Se sabe que el presidente Donald Trump guarda rencor, pero su deseo de tomar el control de Groenlandia es sorprendente. El martes, el presidente reavivó su abierto deseo de apoderarse del territorio semiautónomo de Dinamarca.
Groenlandia “debería estar controlada por Estados Unidos, no por Dinamarca”, dijo Trump a los periodistas durante la cumbre de la OTAN en Ankara, Turquía.

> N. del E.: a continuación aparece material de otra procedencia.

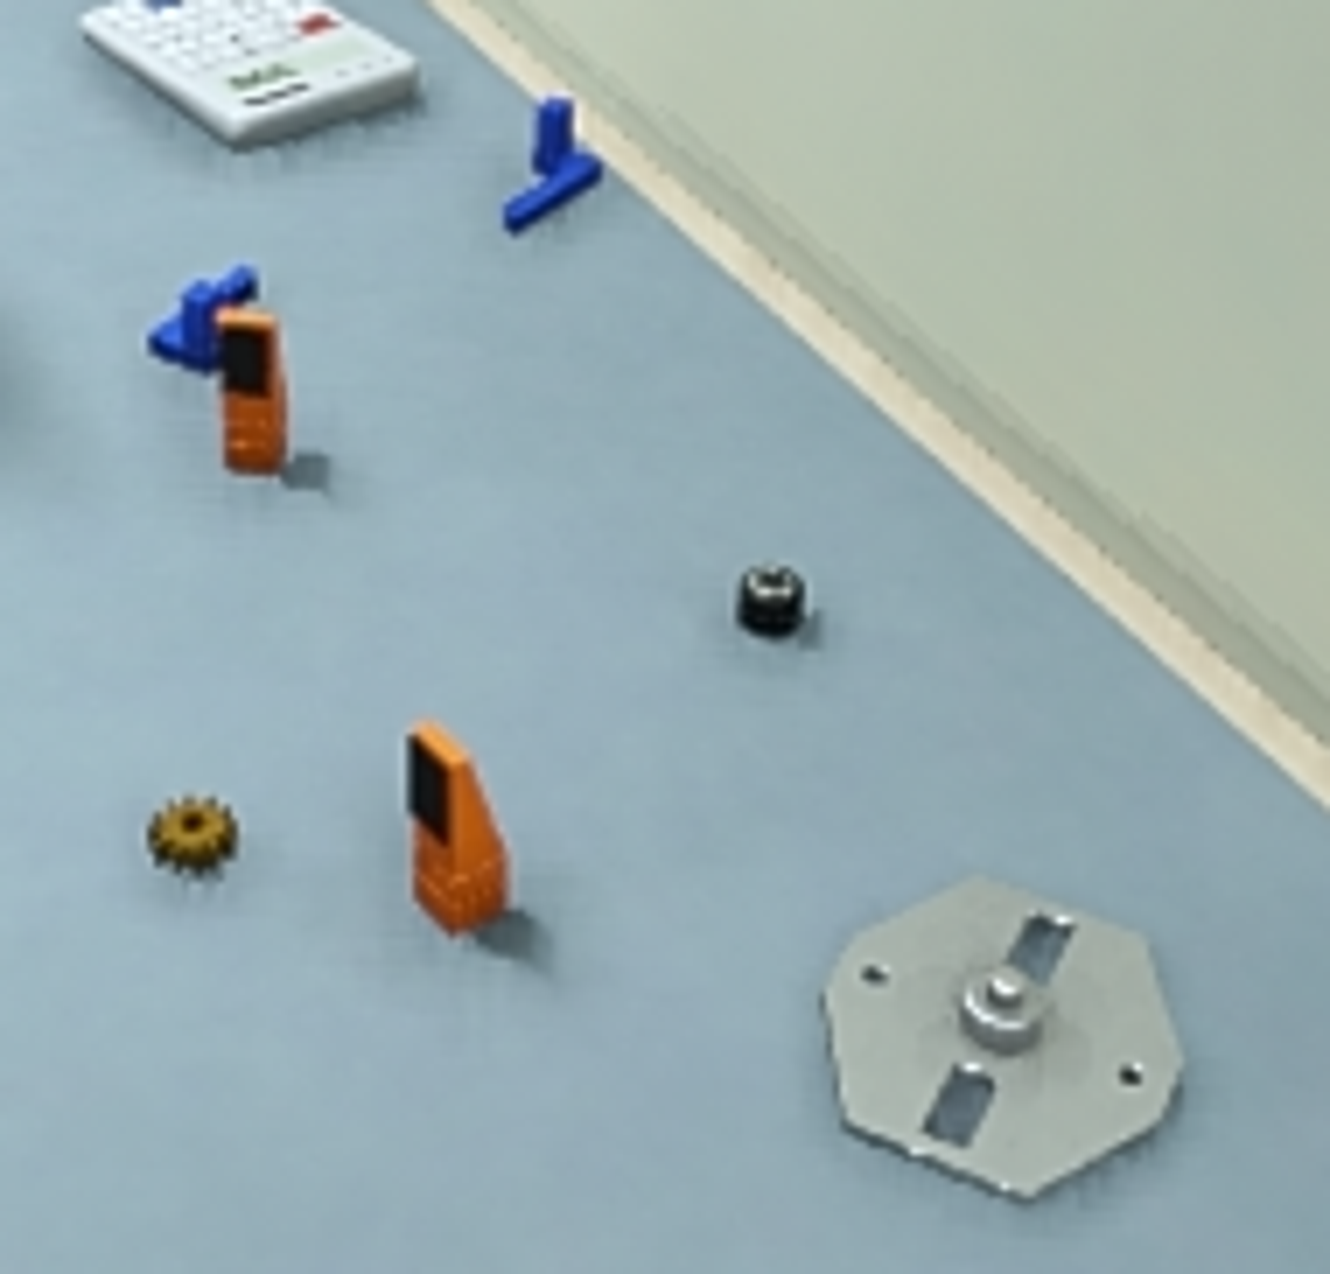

Trump comenzó a presentar esta idea (nuevamente) al público en enero de 2025 y los miembros de su administración comenzaron a hacer cabriolas por el territorio helado poco después. Y aunque el presidente señala preocupaciones de seguridad nacional como la razón por la que quiere reclamar Groenlandia, también han surgido otras teorías. Por un lado, el territorio tiene una buena oferta de recursos naturales que serían valiosos para los esfuerzos de Estados Unidos por convertirse en la “capital mundial de la IA”.
Por otro lado, algunos han especulado que Trump sólo quiere apoderarse de la isla porque… bueno, parecía un buen negocio.
Como mínimo, Trump reconoció que su esperanza de arrebatarle el territorio a Dinamarca pondría tensión en su ya deteriorada relación con los socios de la OTAN.
“Eso es lo que dañó mi relación con la OTAN, porque Groenlandia no ayuda a Dinamarca. Dinamarca no gasta dinero para ayudar realmente a Groenlandia, pero es una parte importante para Estados Unidos, y está rodeada de barcos chinos y rusos, y eso no va a suceder”, dijo Trump el martes.
La primera ministra danesa, Mette Frederiksen, también rechazó esta nueva propuesta.
“Es una posición bien conocida de Estados Unidos que quiere poseer y apoderarse de Groenlandia. Espero que sea igualmente bien conocido en todas partes que esto no va a suceder”, dijo Frederiksen.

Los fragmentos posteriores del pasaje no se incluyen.